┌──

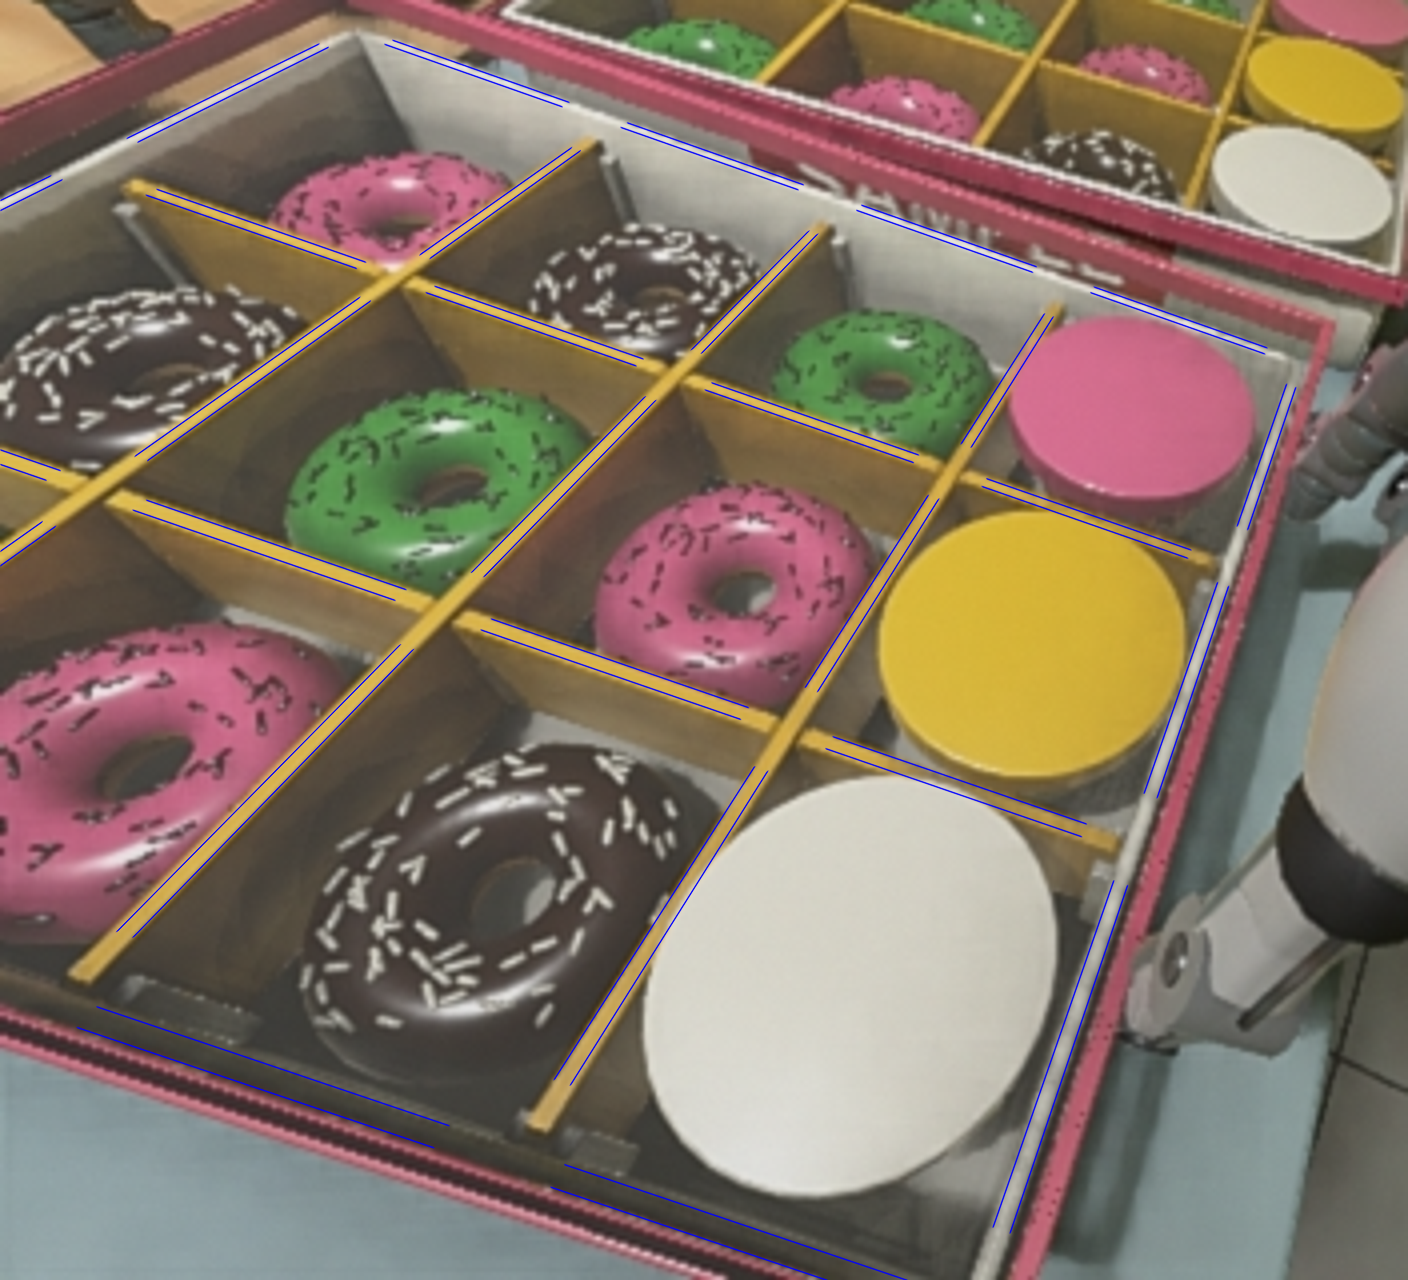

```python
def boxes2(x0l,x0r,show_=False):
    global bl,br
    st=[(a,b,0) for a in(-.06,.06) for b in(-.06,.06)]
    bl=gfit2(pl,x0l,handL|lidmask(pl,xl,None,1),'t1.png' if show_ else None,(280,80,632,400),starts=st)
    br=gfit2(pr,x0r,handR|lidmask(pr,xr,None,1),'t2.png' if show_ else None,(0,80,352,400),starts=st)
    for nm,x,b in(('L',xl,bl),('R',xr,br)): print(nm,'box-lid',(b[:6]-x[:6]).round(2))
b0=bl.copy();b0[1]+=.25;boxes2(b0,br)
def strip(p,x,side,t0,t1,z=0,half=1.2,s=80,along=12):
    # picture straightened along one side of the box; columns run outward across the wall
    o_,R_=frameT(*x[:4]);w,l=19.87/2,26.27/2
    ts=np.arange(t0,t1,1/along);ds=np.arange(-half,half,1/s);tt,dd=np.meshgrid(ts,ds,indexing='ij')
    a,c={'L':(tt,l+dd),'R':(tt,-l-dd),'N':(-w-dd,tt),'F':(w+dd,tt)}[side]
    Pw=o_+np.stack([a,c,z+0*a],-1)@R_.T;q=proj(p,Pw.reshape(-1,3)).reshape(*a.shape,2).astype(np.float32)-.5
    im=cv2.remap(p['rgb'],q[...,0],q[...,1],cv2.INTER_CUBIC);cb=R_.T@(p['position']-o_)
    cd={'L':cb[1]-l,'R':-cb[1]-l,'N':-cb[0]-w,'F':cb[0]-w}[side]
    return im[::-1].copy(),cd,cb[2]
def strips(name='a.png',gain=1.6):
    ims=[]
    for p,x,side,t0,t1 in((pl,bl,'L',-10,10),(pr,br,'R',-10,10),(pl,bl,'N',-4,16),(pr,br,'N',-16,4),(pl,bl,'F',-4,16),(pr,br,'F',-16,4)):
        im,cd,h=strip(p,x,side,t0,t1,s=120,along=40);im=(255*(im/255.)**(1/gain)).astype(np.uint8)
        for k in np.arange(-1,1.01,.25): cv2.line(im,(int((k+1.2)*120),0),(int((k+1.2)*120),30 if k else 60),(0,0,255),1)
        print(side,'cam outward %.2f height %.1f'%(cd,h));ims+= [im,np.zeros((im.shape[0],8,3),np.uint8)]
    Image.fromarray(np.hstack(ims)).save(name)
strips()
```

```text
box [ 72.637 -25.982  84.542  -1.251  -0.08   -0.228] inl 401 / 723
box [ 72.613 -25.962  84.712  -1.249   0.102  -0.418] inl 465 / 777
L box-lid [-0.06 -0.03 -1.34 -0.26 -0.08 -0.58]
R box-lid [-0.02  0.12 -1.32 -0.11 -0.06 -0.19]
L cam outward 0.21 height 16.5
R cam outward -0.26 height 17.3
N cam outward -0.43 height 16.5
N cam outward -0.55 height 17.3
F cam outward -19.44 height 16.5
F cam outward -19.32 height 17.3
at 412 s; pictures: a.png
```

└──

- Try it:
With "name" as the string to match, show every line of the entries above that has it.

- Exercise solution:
def strips(name='a.png',gain=1.6):
    Image.fromarray(np.hstack(ims)).save(name)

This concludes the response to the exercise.